Learning contextual gene set interaction networks of cancer with condition specificity
1 Integrated Cancer Genomics Division, Translational Genomics Research Institute, Phoenix, Arizona, USA
2 School of Computing, Informatics and Decision Systems Engineering, Arizona State University, Tempe, USA
3 Pharmaceutical Genomics Division, Translational Genomics Research Institute, Phoenix, Arizona, USA
4 Clinical Translational Research Division, Translational Genomics Research Institute, Phoenix, Arizona, USA
5 Cancer and Cell Biology Division, Translational Genomics Research Institute, Phoenix, Arizona, USA
6 Computational Biology Division, Translational Genomics Research Institute, Phoenix, Arizona, USA
BMC Genomics 2013, 14:110 doi:10.1186/1471-2164-14-110Published: 19 February 2013
Identifying similarities and differences in the molecular constitutions of various types of cancer is one of the key challenges in cancer research. The appearances of a cancer depend on complex molecular interactions, including gene regulatory networks and gene-environment interactions. This complexity makes it challenging to decipher the molecular origin of the cancer. In recent years, many studies reported methods to uncover heterogeneous depictions of complex cancers, which are often categorized into different subtypes. The challenge is to identify diverse molecular contexts within a cancer, to relate them to different subtypes, and to learn underlying molecular interactions specific to molecular contexts so that we can recommend context-specific treatment to patients.

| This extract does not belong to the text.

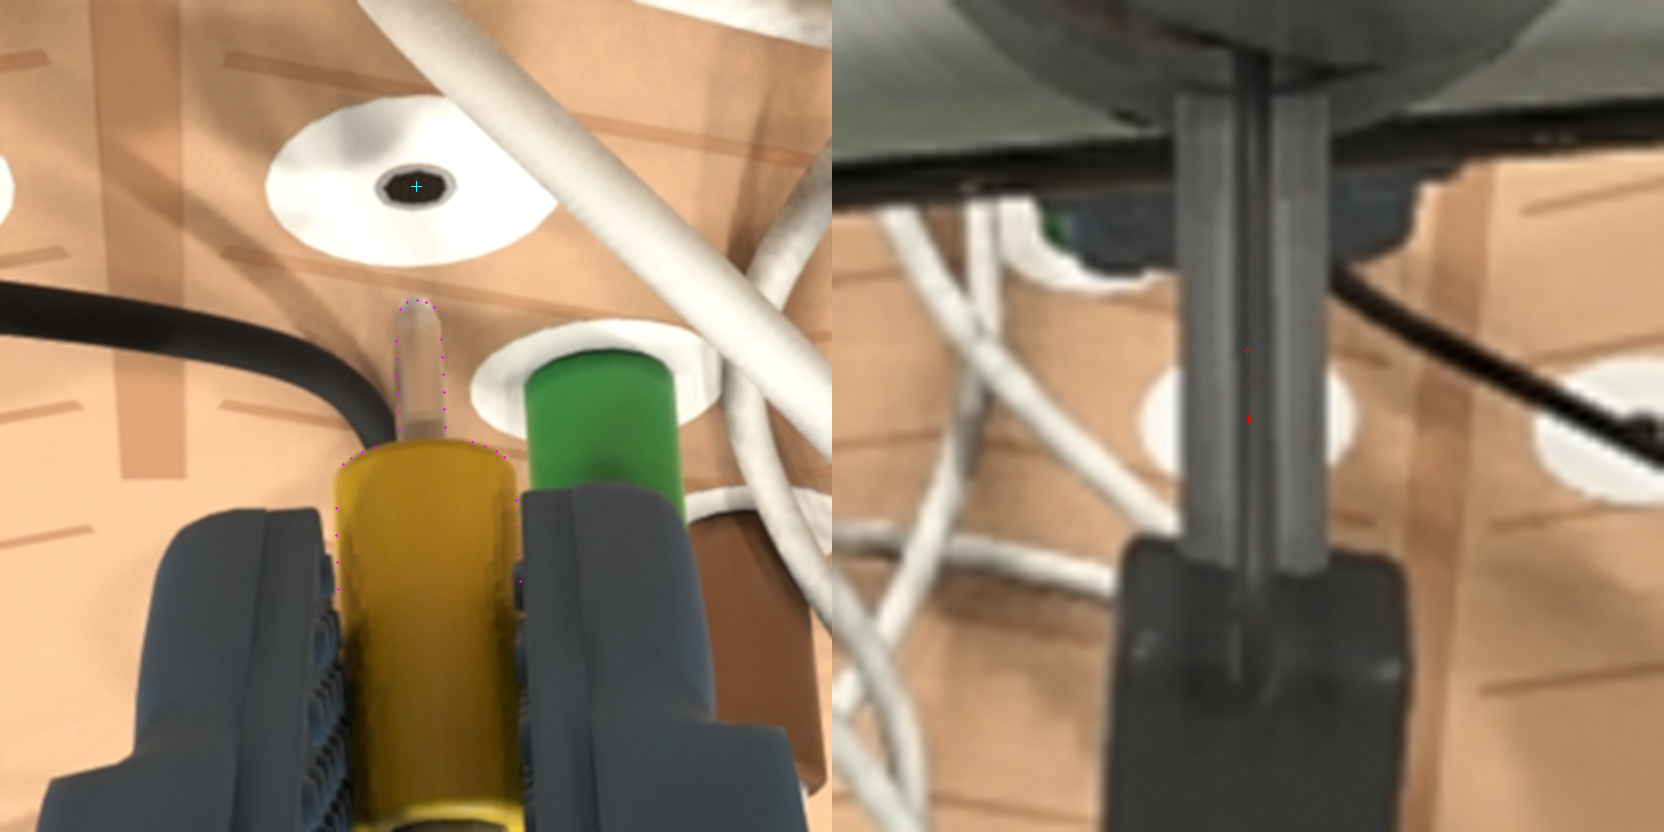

In this study, we describe a novel method to discern molecular interactions specific to certain molecular contexts. Unlike conventional approaches to build modular networks of individual genes, our focus is to identify cancer-generic and subtype-specific interactions between contextual gene sets, of which each gene set share coherent transcriptional patterns across a subset of samples, termed contextual gene set. We then apply a novel formulation for quantitating the effect of the samples from each subtype on the calculated strength of interactions observed. Two cancer data sets were analyzed to support the validity of condition-specificity of identified interactions. When compared to an existing approach, the proposed method was much more sensitive in identifying condition-specific interactions even in heterogeneous data set. The results also revealed that network components specific to different types of cancer are related to different biological functions than cancer-generic network components. We found not only the results that are consistent with previous studies, but also new hypotheses on the biological mechanisms specific to certain cancer types that warrant further investigations.
The analysis on the contextual gene sets and characterization of networks of interaction composed of these sets discovered distinct functional differences underlying various types of cancer. The results show that our method successfully reveals many subtype-specific regions in the identified maps of biological contexts, which well represent biological functions that can be connected to specific subtypes.